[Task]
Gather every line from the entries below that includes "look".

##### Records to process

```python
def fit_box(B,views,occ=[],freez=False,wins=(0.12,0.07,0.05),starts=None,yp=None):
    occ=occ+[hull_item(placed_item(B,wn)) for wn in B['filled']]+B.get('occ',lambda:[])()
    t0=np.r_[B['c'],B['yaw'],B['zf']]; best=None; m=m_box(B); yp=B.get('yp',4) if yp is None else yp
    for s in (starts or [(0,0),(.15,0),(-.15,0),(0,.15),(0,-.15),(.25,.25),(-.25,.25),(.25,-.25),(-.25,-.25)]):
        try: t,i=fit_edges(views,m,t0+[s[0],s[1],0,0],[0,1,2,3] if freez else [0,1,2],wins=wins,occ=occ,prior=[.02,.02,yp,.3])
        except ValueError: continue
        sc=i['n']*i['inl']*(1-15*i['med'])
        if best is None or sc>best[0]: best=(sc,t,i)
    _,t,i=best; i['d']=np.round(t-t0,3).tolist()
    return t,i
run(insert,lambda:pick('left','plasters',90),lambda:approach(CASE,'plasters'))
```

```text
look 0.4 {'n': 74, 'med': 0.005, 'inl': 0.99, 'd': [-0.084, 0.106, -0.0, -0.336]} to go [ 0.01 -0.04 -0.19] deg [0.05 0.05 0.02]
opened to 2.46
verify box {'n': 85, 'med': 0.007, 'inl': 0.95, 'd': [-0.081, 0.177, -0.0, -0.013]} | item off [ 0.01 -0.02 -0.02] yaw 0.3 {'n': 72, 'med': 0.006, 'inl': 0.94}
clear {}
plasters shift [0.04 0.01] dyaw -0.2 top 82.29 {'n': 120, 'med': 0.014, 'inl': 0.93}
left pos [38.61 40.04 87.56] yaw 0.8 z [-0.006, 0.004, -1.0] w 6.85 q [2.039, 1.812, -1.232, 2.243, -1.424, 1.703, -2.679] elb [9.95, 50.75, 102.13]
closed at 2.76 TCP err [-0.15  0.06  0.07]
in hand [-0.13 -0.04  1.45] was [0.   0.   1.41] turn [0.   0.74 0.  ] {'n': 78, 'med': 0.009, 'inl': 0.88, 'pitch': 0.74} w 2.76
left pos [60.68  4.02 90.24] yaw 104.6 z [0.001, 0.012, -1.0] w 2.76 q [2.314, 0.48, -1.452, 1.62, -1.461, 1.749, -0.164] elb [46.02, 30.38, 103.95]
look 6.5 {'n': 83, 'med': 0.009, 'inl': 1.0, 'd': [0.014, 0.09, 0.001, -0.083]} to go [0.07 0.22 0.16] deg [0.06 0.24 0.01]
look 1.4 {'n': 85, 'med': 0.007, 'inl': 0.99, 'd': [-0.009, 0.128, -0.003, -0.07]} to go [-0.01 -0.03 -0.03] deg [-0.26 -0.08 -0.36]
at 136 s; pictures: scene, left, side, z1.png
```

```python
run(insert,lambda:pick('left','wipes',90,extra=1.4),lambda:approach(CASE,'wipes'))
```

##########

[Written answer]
look 0.4 {'n': 74, 'med': 0.005, 'inl': 0.99, 'd': [-0.084, 0.106, -0.0, -0.336]} to go [ 0.01 -0.04 -0.19] deg [0.05 0.05 0.02]
look 6.5 {'n': 83, 'med': 0.009, 'inl': 1.0, 'd': [0.014, 0.09, 0.001, -0.083]} to go [0.07 0.22 0.16] deg [0.06 0.24 0.01]
look 1.4 {'n': 85, 'med': 0.007, 'inl': 0.99, 'd': [-0.009, 0.128, -0.003, -0.07]} to go [-0.01 -0.03 -0.03] deg [-0.26 -0.08 -0.36]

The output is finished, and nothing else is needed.